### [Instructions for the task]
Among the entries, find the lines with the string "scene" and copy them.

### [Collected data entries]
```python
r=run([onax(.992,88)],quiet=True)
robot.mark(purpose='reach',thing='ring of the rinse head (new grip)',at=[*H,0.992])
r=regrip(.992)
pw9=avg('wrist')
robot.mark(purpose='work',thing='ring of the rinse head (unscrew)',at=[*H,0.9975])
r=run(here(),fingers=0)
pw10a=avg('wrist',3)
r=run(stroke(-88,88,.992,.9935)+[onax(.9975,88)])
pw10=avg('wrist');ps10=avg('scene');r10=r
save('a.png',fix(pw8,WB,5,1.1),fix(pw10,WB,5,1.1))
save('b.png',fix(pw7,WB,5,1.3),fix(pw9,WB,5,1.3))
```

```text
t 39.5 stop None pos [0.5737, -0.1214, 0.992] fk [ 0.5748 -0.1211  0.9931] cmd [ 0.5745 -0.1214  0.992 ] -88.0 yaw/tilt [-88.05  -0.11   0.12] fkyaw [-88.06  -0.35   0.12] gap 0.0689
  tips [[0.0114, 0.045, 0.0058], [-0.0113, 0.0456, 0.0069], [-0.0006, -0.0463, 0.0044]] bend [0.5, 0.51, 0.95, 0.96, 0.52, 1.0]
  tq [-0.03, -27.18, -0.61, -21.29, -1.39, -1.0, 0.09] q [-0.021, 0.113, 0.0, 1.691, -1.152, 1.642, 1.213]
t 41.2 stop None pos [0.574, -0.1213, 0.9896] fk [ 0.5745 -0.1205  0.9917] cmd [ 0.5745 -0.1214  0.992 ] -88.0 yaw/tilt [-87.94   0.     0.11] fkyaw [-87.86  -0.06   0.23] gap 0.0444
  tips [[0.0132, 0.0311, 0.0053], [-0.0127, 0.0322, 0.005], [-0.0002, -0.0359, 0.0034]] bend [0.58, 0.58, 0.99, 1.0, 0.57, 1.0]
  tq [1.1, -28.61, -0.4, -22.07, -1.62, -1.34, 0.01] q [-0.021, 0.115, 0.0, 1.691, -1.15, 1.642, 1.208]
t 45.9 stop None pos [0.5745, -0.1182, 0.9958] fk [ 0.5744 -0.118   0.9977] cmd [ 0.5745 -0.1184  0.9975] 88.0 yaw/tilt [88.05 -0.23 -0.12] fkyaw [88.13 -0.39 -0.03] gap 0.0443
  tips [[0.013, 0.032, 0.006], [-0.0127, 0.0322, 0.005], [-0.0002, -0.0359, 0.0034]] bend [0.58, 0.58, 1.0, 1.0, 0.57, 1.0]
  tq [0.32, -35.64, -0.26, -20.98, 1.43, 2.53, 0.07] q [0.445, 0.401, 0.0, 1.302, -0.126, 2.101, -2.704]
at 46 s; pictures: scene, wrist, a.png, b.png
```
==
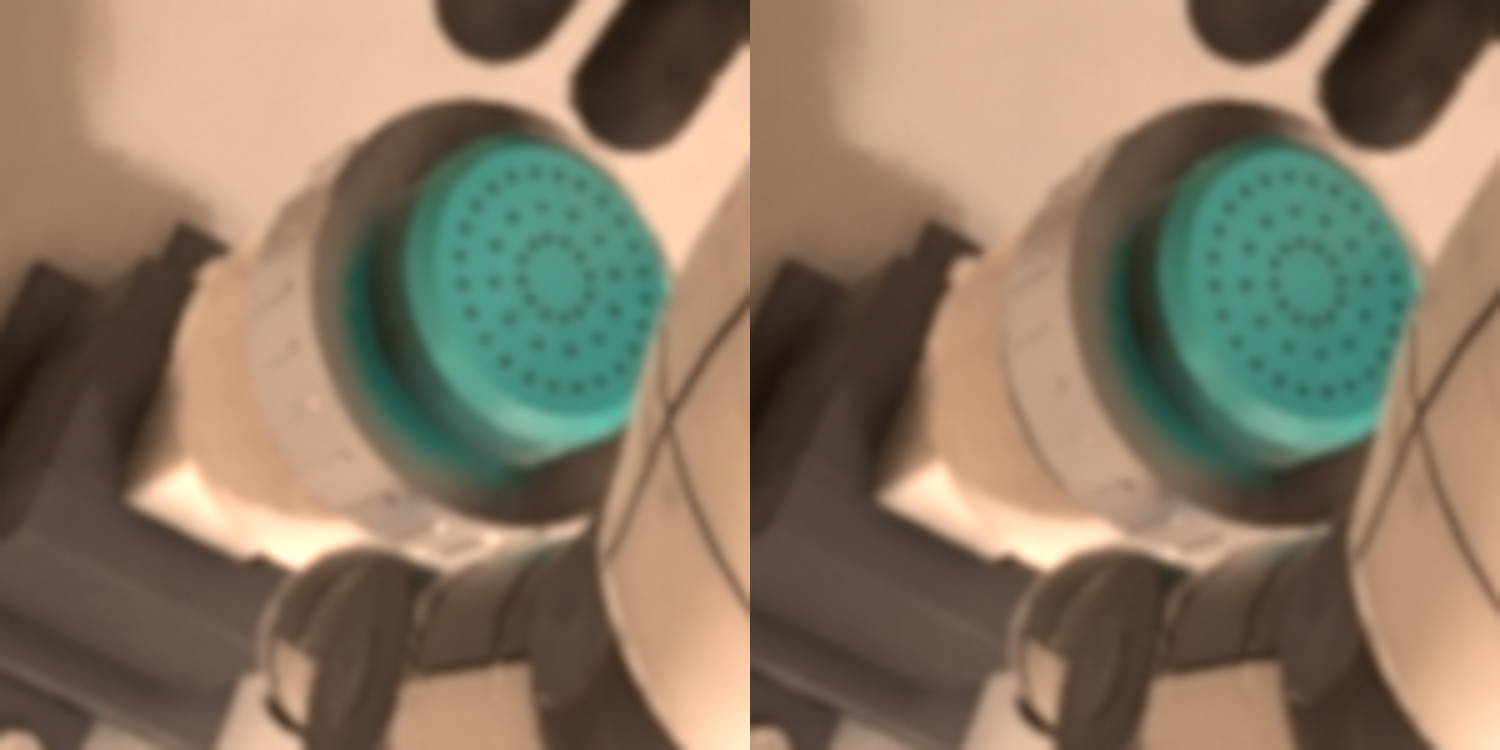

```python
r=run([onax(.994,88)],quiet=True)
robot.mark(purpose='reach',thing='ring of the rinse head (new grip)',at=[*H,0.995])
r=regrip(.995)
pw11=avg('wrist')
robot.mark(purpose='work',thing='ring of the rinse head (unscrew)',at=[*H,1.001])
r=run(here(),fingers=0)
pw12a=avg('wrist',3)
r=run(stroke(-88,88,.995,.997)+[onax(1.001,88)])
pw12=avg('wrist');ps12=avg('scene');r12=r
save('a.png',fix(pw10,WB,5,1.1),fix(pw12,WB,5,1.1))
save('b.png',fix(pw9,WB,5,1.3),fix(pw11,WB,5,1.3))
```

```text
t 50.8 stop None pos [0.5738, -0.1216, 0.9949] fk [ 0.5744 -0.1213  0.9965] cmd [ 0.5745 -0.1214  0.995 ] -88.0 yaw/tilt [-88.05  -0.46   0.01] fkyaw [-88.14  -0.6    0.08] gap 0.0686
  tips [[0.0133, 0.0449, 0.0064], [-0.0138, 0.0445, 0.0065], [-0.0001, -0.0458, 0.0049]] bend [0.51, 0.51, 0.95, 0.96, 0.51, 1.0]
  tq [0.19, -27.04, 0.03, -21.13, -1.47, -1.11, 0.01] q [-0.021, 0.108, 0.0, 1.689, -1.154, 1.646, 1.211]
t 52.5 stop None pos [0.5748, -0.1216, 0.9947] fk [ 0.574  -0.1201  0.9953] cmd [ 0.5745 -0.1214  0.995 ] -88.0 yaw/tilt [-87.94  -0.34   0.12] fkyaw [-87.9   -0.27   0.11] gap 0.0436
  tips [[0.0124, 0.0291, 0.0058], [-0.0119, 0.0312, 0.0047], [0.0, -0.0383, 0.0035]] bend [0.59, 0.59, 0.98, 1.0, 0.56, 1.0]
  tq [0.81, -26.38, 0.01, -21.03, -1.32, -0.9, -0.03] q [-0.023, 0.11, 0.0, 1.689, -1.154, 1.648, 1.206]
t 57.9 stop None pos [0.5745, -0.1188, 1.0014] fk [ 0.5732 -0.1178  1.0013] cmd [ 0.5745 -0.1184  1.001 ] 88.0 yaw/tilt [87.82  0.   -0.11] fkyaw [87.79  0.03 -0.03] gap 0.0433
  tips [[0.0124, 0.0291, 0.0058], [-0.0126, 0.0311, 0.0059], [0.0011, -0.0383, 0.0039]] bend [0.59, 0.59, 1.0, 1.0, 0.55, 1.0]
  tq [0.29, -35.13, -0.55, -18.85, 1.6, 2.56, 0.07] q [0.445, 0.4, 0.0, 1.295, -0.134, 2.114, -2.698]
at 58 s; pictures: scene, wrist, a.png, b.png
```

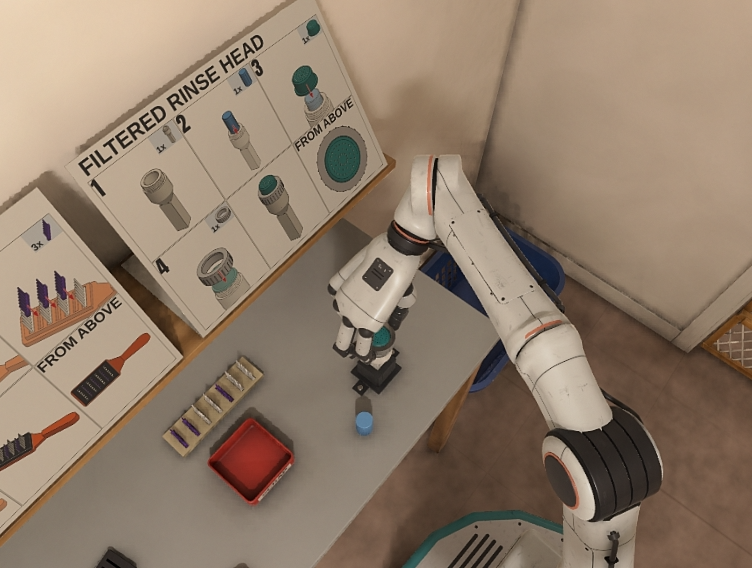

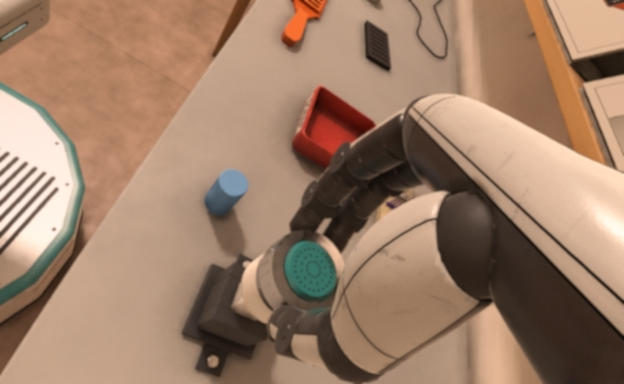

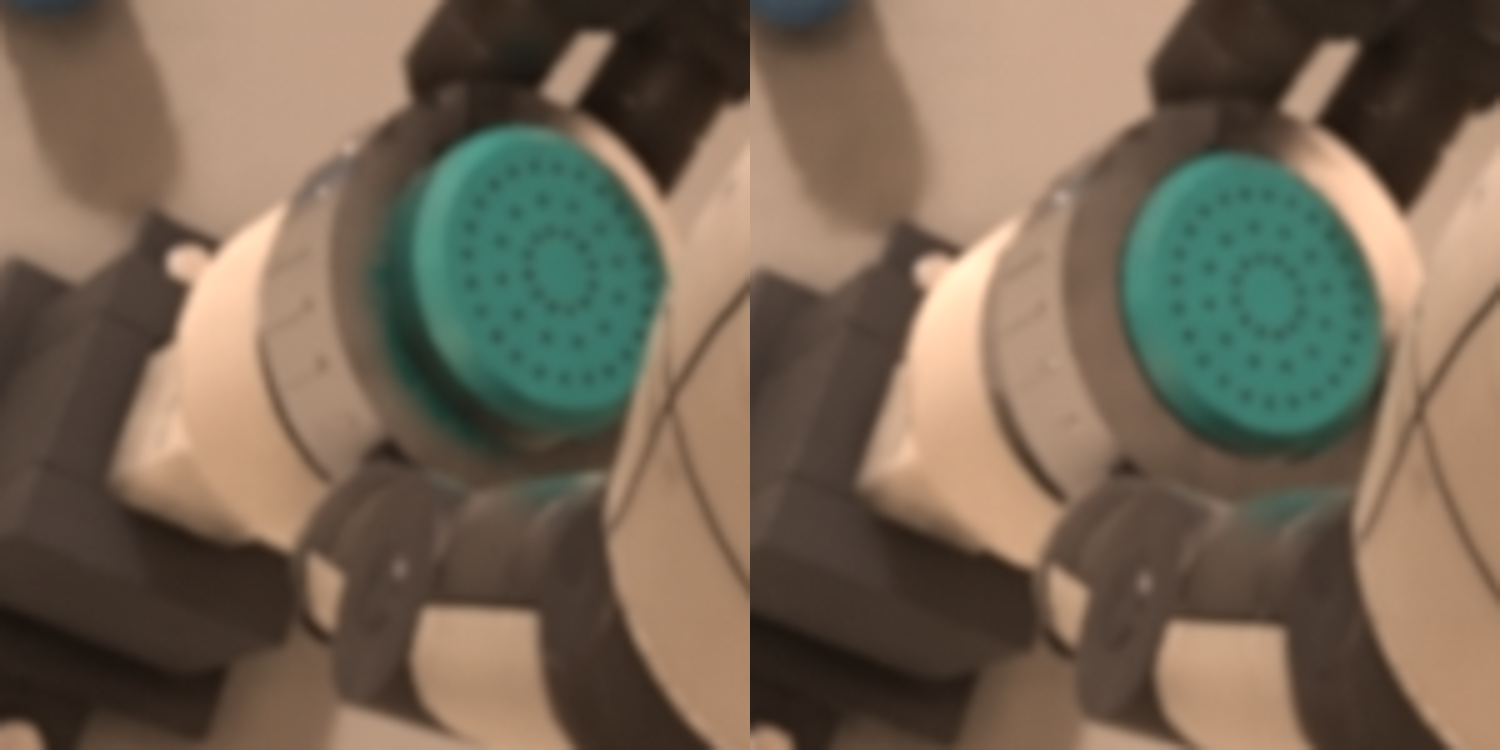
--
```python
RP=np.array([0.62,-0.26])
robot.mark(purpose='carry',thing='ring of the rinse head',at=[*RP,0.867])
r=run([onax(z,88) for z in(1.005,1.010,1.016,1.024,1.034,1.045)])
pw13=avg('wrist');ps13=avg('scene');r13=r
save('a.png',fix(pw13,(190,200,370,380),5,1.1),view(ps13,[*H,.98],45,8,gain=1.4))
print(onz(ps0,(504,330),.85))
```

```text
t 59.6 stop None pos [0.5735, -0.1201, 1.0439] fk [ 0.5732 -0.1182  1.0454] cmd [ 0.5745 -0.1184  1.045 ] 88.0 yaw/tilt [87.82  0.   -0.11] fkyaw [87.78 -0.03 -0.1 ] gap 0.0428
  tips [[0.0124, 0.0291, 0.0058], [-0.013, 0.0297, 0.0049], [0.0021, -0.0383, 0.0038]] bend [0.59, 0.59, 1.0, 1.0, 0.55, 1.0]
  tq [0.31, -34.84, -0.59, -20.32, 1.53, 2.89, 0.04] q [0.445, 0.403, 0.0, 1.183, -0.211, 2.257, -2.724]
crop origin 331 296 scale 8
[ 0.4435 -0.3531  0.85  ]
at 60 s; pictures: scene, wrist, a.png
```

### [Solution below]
pw10=avg('wrist');ps10=avg('scene');r10=r
at 46 s; pictures: scene, wrist, a.png, b.png
pw12=avg('wrist');ps12=avg('scene');r12=r
at 58 s; pictures: scene, wrist, a.png, b.png
pw13=avg('wrist');ps13=avg('scene');r13=r
at 60 s; pictures: scene, wrist, a.png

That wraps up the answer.